The problems of global plastic pollution are all too widespread, as mass-production of plastic has exploded over the last 70 years. The Chalmers scientists report that 70 years has been enough “evolutionary time” for various microbes present in the environment to respond to the plastic compounds, and many different enzymes have been discovered in previous studies with the ability to degrade different plastics.
The new study https://journals.asm.org/doi/10.1128/mBio.02155-21 is published in the October 2021 issue of the scientific journal mBIO, under the title, “Plastic-Degrading Potential across the Global Microbiome Correlates with Recent Pollution Trends.”

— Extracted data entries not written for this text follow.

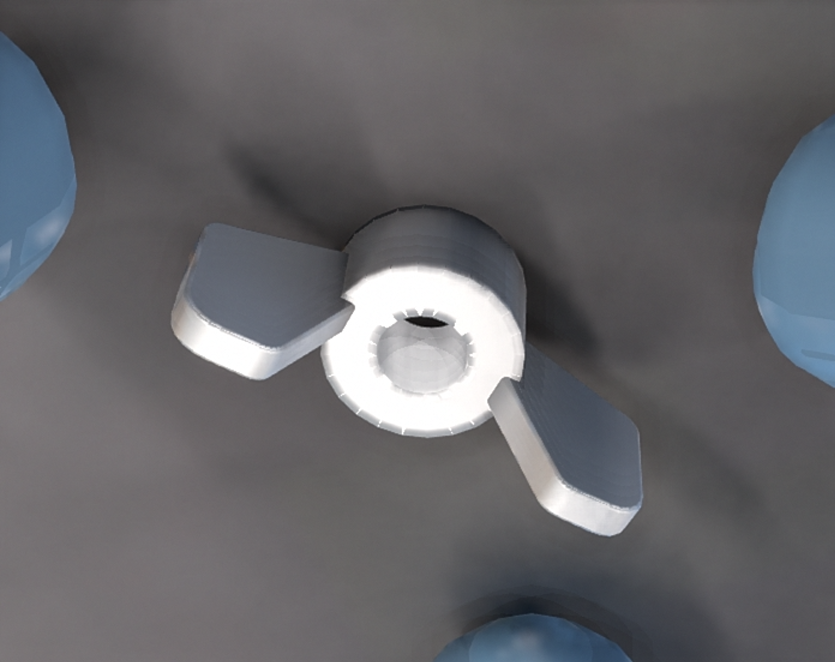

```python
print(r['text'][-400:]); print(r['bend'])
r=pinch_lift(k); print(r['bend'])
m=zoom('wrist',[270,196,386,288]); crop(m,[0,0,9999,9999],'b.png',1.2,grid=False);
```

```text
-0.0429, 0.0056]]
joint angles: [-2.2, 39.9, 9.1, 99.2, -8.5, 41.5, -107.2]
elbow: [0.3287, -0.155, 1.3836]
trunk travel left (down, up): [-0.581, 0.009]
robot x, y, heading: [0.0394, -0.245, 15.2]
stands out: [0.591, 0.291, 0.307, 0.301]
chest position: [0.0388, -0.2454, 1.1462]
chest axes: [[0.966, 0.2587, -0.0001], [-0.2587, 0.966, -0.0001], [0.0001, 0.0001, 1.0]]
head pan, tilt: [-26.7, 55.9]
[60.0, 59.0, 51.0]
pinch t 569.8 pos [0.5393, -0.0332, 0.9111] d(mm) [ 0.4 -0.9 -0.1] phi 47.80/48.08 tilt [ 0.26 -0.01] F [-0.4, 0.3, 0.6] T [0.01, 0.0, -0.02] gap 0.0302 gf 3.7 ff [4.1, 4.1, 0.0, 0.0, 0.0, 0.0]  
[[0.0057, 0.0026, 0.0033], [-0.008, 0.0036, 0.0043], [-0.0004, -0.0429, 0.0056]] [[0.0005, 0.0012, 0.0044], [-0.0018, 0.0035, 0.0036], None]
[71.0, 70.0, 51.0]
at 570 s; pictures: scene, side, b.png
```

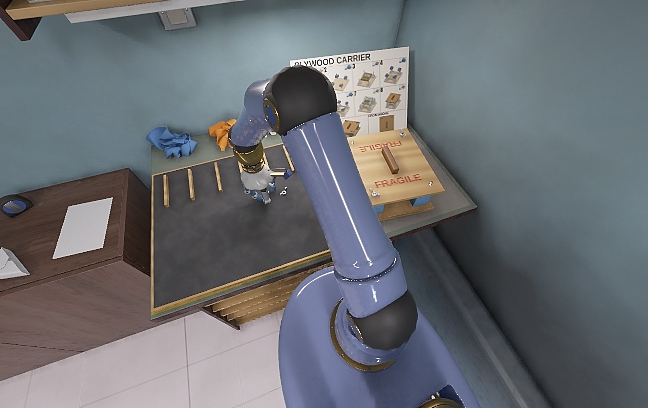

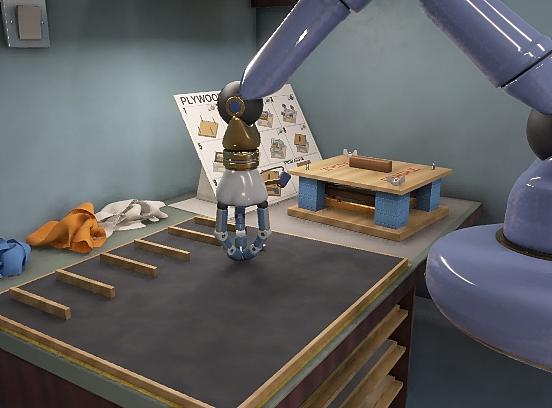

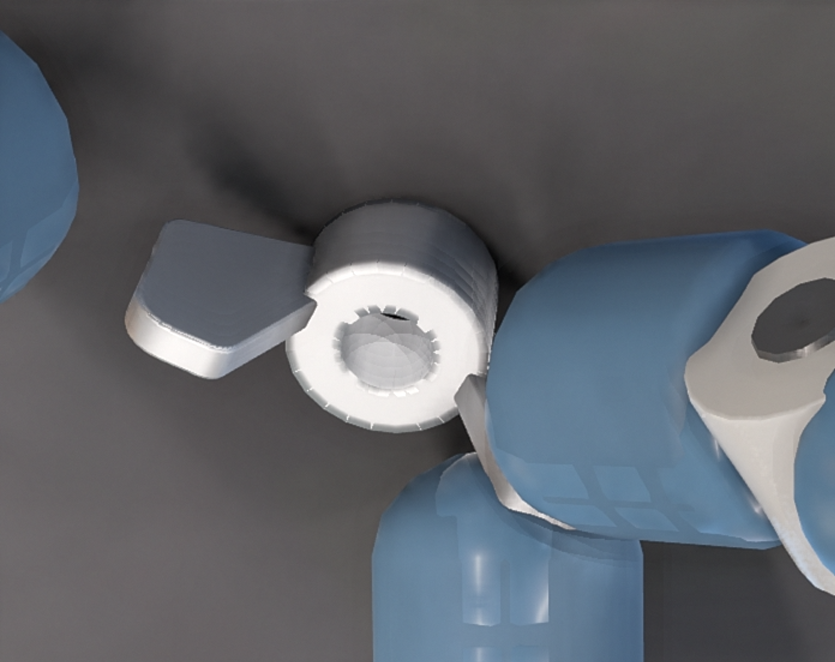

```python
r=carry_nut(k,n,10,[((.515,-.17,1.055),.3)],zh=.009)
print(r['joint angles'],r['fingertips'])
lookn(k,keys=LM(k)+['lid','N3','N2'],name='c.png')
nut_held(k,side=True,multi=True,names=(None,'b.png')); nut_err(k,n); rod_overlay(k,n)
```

Analyzing samples of environmental DNA from hundreds of locations around the world, the Chalmers researchers used computer modeling to look for microbial enzymes with plastic-degrading potential. These data were then cross-referenced with the official numbers for plastic waste across countries and oceans.
“Using our models, we found multiple lines of evidence supporting the fact that the global microbiome’s plastic-degrading potential correlates strongly with measurements of environmental plastic pollution – a significant demonstration of how the environment is responding to the pressures we are placing on it,” says Aleksej Zelezniak, associate professor in systems biology at Chalmers.
In other words, the quantity and diversity of plastic-degrading enzymes is increasing, in direct response to local levels of plastic pollution.
The Chalmers scientists found over 30,000 enzyme “homologues” with the potential to degrade 10 different types of commonly used plastics. Enzyme homologues are members of protein sequences sharing similar properties with the enzymes.
Some of the locations that contained the highest amounts of enzyme homologues were highly polluted areas, such as samples from the Mediterranean Sea and South Pacific Ocean.
“Currently, very little is known about these plastic-degrading enzymes, and we did not expect to find such a large number of them across so many different microbes and environmental habitats,” explains Jan Zrimec, first author of the study and former post-doc in Aleksej Zelezniak’s group, now a researcher at the National Institute of Biology in Slovenia.
“This is a surprising discovery that really illustrates the scale of the issue,” Zrimec said.
In their paper, the researchers state confidently, “Our study thus uncovers the earth microbiome’s potential to degrade plastics, providing evidence of a measurable effect of plastic pollution on the global microbial ecology as well as a useful resource for further applied research.”
“The next step would be to test the most promising enzyme candidates in the lab to closely investigate their properties and the rate of plastic degradation they can achieve,” Zelezniak explains. “From there you could engineer microbial communities with targeted degrading functions for specific polymer types.”